Sunday, November 11, 2007

GREAT Britain

What's so great about Britain? How come we don't call ourselves Great Australia? Well, we do have the Great Australian Bight, and the Great Barrier Reef - but you'd think a country like Oz could be called "Great" all over.

Maybe it's so obvious that it just goes without saying.

Recently we have met a few Great Brits, though. If there are enough of them in this country, then it really must be great!

Take Andy, for instance. He's the guy we bought our car from.



It's a pretty unremarkable car - we've never even taken a proper photo of it. But a remarkable fellow that sold it to us.

He lives in Newton Abbott, which is not far from here - but the road between here and there (where it goes through the village of Kingskersell) is always a nightmare. It's just a bumper-to-bumper crawl, pretty well any time of day or night. You have to pity the people who commute to Exeter from here, because there is no other way to get there, only a dotted line on the map with "proposed" indicates the government's intention to start thinking about doing something after the year 2010 or so.
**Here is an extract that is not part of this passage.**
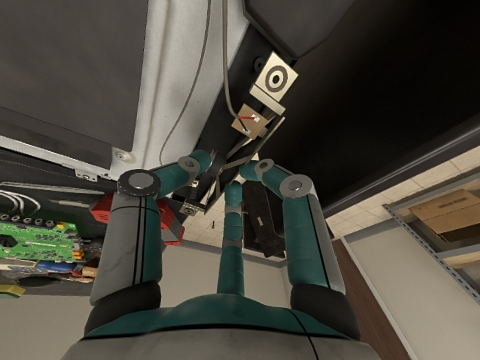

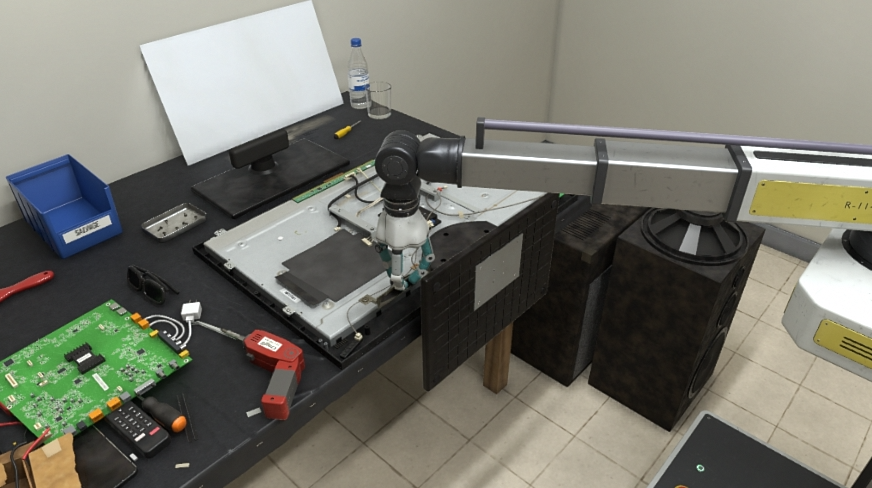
Anyway, Newton Abbott itself has tiny, hilly, tangled streets. I spent ages poring over the map book to find Andy's place, and we drove up there in the hire car we still had. We got there OK, Peter driving and me navigating (as usual). We examined the car, and Andy took us for a drive in it, out onto some faster roads so Peter could get a feel for it. We were very satisfied, and Andy gave it to us for a really fair price. Then we went into his place and met his wife and daughter and had a cup of tea while the papers were filled out and cash handed over.

And then - the moment of truth. Only Peter was insured to drive the hire car, I had to drive the 'new 'car home. I had not driven any car for about three years, and I had never driven in the UK. We had to both find our way out of Newton Abbott and through Kingskerswell, and the traffic had begun to build since we came there.

Peter would follow me, naturally, and keep an eye on me. After more than two weeks of driving the hire car he had finally got used to the fact that (apparently the thing in Britain) the indicator stalk is on the left and the windscreen wipers on the right, and had stopped trying to indicate with the wipers - however I knew this would still be a problem for me.

I was sitting in the car, peering at the map, trying desperately to memorize the road numbers and turns to get us through Newton Abbott. Observing my distress, Andy - who no longer had any reason to care about what happened - suggested that he drive his wife's car (as he no longer had a car) and lead us out of there.

What a great guy! And so he did. He took us all the way out of the town and stuck with us until we were on the road I was confident about. As he finally turned off, I flashed my lights and waved my windscreen wipers at him to say 'thanks'!

And then there was Keith.

We saw a notice in the local Post Office that these people were selling a bunch of stuff. We went around there and bought a few things from him.

Our little car wouldn't take the stuff we'd bought, so Keith loaded it onto his trailer and brought it around. Helpful bloke.

Then we bought this little computer from him - not the screen or keyboard, just the actual computer - to set up as a second computer in our house, in one of our future student rooms.



It's a cute little thing, and Keith sold it to us very cheaply, and it was soon set up and working beautifully. So I was working upstairs on the laptop, and Peter was downstairs on our new computer and we were having these loud conversations up and down the stairs ... but at least we weren't taking turns on the computer, it was great!

And, all of a sudden, it just died on us. Dead as a maggot, couldn't do anything with it.

We phoned Keith, because he was such a friendly guy, and we thought he might have a few ideas about what to do - seemed like a cluey chap, computer-wise.

Keith came around, took it home and worked on it - and got it going again. But he was most concerned that he might have sold us a dud, just couldn't stomach that idea.

That was great for a week or so, and then it did it again. Keith had said he would happily take it back and give us our money back. Which he did, and sold us his laptop instead - we were more than happy to buy something else from this great Brit!